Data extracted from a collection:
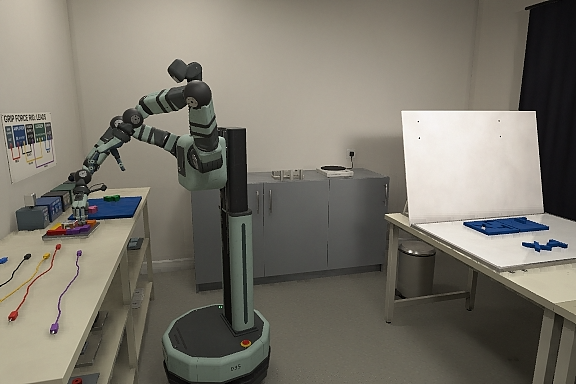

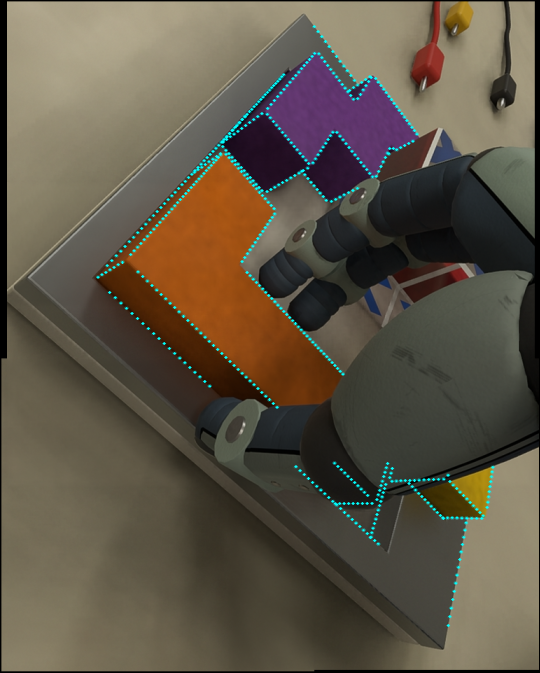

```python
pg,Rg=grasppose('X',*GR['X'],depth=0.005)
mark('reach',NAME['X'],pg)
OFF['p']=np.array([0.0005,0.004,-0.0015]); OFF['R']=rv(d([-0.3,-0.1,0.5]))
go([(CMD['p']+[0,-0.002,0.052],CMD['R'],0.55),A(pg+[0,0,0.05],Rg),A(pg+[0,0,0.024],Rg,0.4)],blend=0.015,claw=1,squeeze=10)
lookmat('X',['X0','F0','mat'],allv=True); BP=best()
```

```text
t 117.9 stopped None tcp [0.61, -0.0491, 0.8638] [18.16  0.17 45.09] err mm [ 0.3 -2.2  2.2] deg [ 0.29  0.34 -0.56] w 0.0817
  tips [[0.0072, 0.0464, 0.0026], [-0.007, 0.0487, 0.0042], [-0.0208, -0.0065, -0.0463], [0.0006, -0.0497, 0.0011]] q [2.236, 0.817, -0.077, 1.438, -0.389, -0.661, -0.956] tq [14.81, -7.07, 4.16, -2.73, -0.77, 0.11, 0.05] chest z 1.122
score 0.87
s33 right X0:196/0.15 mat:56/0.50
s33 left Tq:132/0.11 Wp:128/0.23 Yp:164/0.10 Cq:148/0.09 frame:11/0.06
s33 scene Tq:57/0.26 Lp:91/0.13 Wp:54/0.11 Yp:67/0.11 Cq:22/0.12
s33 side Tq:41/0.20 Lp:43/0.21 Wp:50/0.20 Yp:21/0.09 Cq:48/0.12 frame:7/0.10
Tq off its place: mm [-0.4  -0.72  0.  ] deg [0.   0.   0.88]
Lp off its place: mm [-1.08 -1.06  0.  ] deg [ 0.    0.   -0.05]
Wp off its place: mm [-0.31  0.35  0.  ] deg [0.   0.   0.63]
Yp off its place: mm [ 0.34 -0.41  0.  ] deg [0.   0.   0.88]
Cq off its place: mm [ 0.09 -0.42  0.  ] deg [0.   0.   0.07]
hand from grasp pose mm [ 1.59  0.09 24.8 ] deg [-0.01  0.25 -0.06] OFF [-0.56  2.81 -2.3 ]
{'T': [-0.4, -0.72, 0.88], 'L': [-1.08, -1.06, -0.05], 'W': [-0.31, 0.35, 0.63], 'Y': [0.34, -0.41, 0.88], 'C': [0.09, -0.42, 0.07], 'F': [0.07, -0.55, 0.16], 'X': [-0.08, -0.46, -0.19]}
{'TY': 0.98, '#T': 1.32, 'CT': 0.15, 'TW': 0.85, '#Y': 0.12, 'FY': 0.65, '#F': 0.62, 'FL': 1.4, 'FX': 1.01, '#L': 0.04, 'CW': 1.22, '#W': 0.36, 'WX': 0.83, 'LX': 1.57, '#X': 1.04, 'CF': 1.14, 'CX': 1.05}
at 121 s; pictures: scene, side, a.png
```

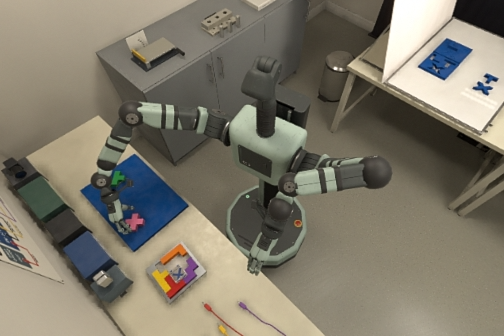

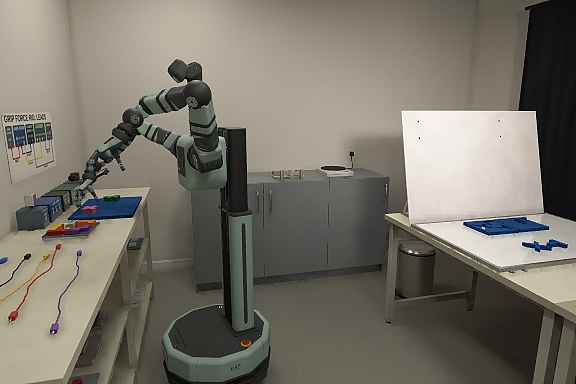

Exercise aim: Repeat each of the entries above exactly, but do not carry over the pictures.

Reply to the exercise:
```python
pg,Rg=grasppose('X',*GR['X'],depth=0.005)
mark('reach',NAME['X'],pg)
OFF['p']=np.array([0.0005,0.004,-0.0015]); OFF['R']=rv(d([-0.3,-0.1,0.5]))
go([(CMD['p']+[0,-0.002,0.052],CMD['R'],0.55),A(pg+[0,0,0.05],Rg),A(pg+[0,0,0.024],Rg,0.4)],blend=0.015,claw=1,squeeze=10)
lookmat('X',['X0','F0','mat'],allv=True); BP=best()
```

```text
t 117.9 stopped None tcp [0.61, -0.0491, 0.8638] [18.16  0.17 45.09] err mm [ 0.3 -2.2  2.2] deg [ 0.29  0.34 -0.56] w 0.0817
  tips [[0.0072, 0.0464, 0.0026], [-0.007, 0.0487, 0.0042], [-0.0208, -0.0065, -0.0463], [0.0006, -0.0497, 0.0011]] q [2.236, 0.817, -0.077, 1.438, -0.389, -0.661, -0.956] tq [14.81, -7.07, 4.16, -2.73, -0.77, 0.11, 0.05] chest z 1.122
score 0.87
s33 right X0:196/0.15 mat:56/0.50
s33 left Tq:132/0.11 Wp:128/0.23 Yp:164/0.10 Cq:148/0.09 frame:11/0.06
s33 scene Tq:57/0.26 Lp:91/0.13 Wp:54/0.11 Yp:67/0.11 Cq:22/0.12
s33 side Tq:41/0.20 Lp:43/0.21 Wp:50/0.20 Yp:21/0.09 Cq:48/0.12 frame:7/0.10
Tq off its place: mm [-0.4  -0.72  0.  ] deg [0.   0.   0.88]
Lp off its place: mm [-1.08 -1.06  0.  ] deg [ 0.    0.   -0.05]
Wp off its place: mm [-0.31  0.35  0.  ] deg [0.   0.   0.63]
Yp off its place: mm [ 0.34 -0.41  0.  ] deg [0.   0.   0.88]
Cq off its place: mm [ 0.09 -0.42  0.  ] deg [0.   0.   0.07]
hand from grasp pose mm [ 1.59  0.09 24.8 ] deg [-0.01  0.25 -0.06] OFF [-0.56  2.81 -2.3 ]
{'T': [-0.4, -0.72, 0.88], 'L': [-1.08, -1.06, -0.05], 'W': [-0.31, 0.35, 0.63], 'Y': [0.34, -0.41, 0.88], 'C': [0.09, -0.42, 0.07], 'F': [0.07, -0.55, 0.16], 'X': [-0.08, -0.46, -0.19]}
{'TY': 0.98, '#T': 1.32, 'CT': 0.15, 'TW': 0.85, '#Y': 0.12, 'FY': 0.65, '#F': 0.62, 'FL': 1.4, 'FX': 1.01, '#L': 0.04, 'CW': 1.22, '#W': 0.36, 'WX': 0.83, 'LX': 1.57, '#X': 1.04, 'CF': 1.14, 'CX': 1.05}
at 121 s; pictures: scene, side, a.png
```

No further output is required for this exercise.